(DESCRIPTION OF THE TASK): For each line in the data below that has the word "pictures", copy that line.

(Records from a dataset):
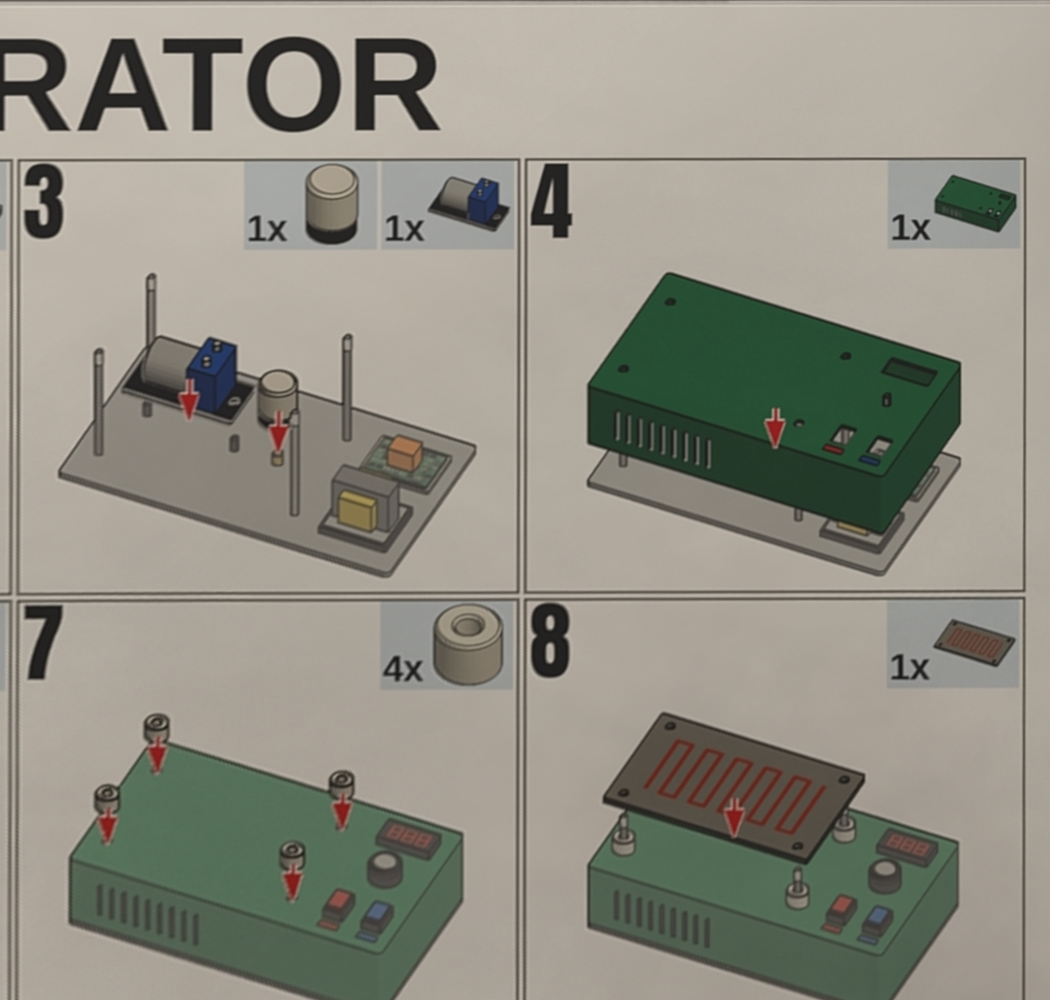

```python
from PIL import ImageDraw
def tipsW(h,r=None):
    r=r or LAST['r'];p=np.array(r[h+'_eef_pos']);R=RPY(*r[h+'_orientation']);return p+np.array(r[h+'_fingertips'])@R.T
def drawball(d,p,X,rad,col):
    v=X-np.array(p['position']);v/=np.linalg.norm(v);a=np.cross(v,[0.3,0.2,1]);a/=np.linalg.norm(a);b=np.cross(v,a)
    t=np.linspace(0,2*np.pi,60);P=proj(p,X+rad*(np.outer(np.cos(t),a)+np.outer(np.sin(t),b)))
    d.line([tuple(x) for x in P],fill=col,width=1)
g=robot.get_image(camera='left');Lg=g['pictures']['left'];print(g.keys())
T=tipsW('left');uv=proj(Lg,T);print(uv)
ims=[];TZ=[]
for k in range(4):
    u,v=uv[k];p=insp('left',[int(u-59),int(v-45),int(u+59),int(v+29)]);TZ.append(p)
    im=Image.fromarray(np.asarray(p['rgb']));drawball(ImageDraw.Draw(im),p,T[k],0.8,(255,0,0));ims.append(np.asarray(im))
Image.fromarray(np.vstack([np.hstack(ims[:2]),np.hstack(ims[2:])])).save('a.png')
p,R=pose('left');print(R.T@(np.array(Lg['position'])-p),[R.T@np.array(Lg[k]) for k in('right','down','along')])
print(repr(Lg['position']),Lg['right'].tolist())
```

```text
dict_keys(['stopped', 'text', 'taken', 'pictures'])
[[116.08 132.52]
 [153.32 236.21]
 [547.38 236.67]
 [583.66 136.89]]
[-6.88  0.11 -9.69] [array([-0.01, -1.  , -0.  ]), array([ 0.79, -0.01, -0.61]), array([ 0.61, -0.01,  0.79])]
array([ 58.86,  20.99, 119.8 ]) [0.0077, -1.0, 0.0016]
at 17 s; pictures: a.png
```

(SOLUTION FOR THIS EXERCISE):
g=robot.get_image(camera='left');Lg=g['pictures']['left'];print(g.keys())
dict_keys(['stopped', 'text', 'taken', 'pictures'])
at 17 s; pictures: a.png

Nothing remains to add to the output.